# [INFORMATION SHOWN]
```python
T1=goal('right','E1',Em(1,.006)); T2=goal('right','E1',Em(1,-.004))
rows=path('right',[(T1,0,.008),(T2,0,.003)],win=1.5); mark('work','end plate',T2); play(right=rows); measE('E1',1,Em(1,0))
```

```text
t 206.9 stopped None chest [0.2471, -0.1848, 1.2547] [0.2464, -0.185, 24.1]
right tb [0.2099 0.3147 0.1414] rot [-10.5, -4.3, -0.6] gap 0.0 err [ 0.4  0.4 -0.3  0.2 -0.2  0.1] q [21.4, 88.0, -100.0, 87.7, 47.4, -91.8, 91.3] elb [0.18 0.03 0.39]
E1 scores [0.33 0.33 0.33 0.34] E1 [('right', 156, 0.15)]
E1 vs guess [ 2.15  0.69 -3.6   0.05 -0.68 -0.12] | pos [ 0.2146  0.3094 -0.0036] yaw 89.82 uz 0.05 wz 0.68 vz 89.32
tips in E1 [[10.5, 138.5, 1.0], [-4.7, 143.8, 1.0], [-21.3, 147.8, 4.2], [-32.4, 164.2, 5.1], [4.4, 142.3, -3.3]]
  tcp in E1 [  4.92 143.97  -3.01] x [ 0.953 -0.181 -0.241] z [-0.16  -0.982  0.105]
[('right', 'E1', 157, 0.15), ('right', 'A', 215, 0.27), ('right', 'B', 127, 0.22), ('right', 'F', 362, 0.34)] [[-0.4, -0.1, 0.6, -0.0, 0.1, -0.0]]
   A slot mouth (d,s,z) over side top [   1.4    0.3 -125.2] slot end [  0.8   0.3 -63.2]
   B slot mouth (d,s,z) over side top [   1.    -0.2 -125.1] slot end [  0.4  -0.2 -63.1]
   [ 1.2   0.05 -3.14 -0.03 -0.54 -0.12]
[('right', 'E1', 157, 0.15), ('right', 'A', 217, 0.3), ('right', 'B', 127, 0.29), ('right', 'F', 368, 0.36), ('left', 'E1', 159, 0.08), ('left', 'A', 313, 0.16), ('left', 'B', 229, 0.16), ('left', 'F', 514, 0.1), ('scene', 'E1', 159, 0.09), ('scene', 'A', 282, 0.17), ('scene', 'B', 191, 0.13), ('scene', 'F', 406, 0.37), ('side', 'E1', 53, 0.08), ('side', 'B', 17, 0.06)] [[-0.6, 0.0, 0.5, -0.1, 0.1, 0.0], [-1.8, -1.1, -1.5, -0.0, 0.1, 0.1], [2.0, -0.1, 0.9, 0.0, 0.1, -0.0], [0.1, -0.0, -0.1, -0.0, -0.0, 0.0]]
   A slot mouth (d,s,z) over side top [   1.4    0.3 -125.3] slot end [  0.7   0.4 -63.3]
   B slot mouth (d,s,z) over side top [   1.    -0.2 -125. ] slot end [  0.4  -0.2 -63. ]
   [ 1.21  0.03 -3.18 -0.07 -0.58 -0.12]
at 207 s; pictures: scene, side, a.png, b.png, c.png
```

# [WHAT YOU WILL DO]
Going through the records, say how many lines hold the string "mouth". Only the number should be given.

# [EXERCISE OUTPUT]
4